For Q3 and Q4 2026, NTIC guided to:

  • Continued sales growth, especially in oil and gas and China operations
  • Sequential improvement in gross margin and operating profitability

For full-year 2026, management maintained an outlook of:

  • Revenue growth translating into higher profitability, driven by operating leverage and expense discipline

Management highlighted several factors that will influence results:

  • Backlog and project pipeline in oil and gas are expected to drive stronger H2 earnings
  • Cost control and cash flow generation remain top priorities as capital investments taper

Takeaways

NTIC’s Q2 results underscore the company’s transition from investment phase to operational leverage, with global diversification and targeted growth initiatives beginning to pay off.

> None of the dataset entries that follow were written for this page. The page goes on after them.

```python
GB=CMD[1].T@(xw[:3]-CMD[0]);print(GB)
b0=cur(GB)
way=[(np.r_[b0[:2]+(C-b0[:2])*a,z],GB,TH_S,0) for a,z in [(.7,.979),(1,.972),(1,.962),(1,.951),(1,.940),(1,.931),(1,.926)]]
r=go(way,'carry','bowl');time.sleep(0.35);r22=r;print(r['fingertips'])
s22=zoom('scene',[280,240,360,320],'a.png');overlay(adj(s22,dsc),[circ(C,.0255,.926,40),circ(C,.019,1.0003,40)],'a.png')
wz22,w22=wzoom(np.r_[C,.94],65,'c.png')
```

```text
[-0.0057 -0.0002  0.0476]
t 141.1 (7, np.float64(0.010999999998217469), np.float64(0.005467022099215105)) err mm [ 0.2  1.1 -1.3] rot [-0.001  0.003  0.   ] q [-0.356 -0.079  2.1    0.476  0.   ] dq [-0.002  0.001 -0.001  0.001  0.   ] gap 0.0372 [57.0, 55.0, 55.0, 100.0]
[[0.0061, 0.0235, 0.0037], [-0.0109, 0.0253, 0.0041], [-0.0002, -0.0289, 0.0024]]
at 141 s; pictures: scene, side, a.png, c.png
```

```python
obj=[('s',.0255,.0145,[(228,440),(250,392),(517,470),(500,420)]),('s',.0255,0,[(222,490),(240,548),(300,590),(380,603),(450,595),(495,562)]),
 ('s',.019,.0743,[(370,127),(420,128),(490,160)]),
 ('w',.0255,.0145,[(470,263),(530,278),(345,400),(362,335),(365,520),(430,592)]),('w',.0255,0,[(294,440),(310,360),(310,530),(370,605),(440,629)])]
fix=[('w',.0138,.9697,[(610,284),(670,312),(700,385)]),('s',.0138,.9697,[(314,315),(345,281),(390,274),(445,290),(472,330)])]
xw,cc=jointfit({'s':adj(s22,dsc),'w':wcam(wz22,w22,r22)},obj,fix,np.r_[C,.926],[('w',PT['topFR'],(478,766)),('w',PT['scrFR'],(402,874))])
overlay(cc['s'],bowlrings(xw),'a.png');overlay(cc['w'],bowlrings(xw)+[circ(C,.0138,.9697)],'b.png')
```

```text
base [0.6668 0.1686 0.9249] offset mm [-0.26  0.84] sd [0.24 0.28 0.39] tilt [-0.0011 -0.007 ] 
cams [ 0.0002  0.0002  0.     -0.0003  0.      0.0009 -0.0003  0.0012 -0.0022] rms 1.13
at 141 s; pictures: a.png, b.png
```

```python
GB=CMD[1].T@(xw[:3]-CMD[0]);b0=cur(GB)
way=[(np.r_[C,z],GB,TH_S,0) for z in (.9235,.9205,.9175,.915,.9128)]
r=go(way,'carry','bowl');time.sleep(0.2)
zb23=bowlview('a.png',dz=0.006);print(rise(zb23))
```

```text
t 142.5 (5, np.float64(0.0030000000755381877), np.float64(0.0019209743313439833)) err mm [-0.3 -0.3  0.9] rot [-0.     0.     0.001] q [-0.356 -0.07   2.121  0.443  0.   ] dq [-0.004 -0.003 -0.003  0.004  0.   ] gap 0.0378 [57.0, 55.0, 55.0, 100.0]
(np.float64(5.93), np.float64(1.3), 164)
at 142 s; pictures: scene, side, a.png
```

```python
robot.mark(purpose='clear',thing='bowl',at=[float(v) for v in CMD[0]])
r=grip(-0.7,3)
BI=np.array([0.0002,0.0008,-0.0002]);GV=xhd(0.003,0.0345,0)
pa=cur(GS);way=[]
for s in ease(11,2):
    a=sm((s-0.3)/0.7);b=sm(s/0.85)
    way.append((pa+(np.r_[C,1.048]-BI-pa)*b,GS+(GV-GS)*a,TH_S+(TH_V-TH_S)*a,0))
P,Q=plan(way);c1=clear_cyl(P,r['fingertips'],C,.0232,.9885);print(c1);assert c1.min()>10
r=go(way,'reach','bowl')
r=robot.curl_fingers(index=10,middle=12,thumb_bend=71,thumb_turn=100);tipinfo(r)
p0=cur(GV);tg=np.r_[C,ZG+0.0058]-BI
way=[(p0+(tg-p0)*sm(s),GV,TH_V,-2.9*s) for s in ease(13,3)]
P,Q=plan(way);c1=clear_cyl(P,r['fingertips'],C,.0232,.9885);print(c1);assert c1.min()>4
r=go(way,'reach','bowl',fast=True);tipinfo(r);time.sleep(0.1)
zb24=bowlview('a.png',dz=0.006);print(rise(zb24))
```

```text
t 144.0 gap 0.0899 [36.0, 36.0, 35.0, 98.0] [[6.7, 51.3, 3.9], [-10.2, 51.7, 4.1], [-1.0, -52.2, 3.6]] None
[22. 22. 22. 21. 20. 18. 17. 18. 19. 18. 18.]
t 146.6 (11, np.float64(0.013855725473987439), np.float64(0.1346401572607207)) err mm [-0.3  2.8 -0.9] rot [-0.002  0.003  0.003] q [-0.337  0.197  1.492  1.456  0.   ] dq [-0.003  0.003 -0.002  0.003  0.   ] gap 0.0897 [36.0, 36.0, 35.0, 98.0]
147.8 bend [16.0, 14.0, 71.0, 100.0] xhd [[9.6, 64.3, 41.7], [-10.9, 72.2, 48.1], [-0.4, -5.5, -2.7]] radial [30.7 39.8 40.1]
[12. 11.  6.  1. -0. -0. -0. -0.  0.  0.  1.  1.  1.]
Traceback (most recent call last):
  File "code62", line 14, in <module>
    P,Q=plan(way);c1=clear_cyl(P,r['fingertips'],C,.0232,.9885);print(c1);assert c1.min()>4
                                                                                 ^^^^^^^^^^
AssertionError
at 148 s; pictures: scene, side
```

  • Global Sales Engine: Oil and gas segment growth is broad-based and not reliant on a single geography, validating the company’s multi-year investment in global sales infrastructure.
  • Margin Resilience: Despite input cost headwinds, gross margin stability and slower expense growth signal emerging operating leverage and improved financial discipline.
  • Profitability Pathway: Investors should monitor H2 execution on large contracts, margin management in NatureTech, and progress on debt reduction as key indicators of sustainable value creation.

Conclusion

NTIC’s second quarter showcased the early returns from its global expansion and operational investments, with oil and gas and China leading the way. The company’s diversified business model and disciplined execution position it to capitalize on global demand, though margin and supply chain risks remain. The second half of fiscal 2026 will be pivotal as management aims to translate growth into durable profitability and cash flow.

Industry Read-Through

NTIC’s results offer several read-throughs for the industrial and specialty materials sector. Global demand for corrosion prevention and sustainable packaging remains robust, with emerging markets like China and Brazil driving incremental growth. Operational flexibility and local market presence are proving critical in navigating geopolitical and supply chain volatility. Competitors and peers should note the margin volatility in bioplastics, the importance of regional diversification, and the value of investing in integrated systems and manufacturing capacity to sustain growth and profitability in a turbulent macro environment.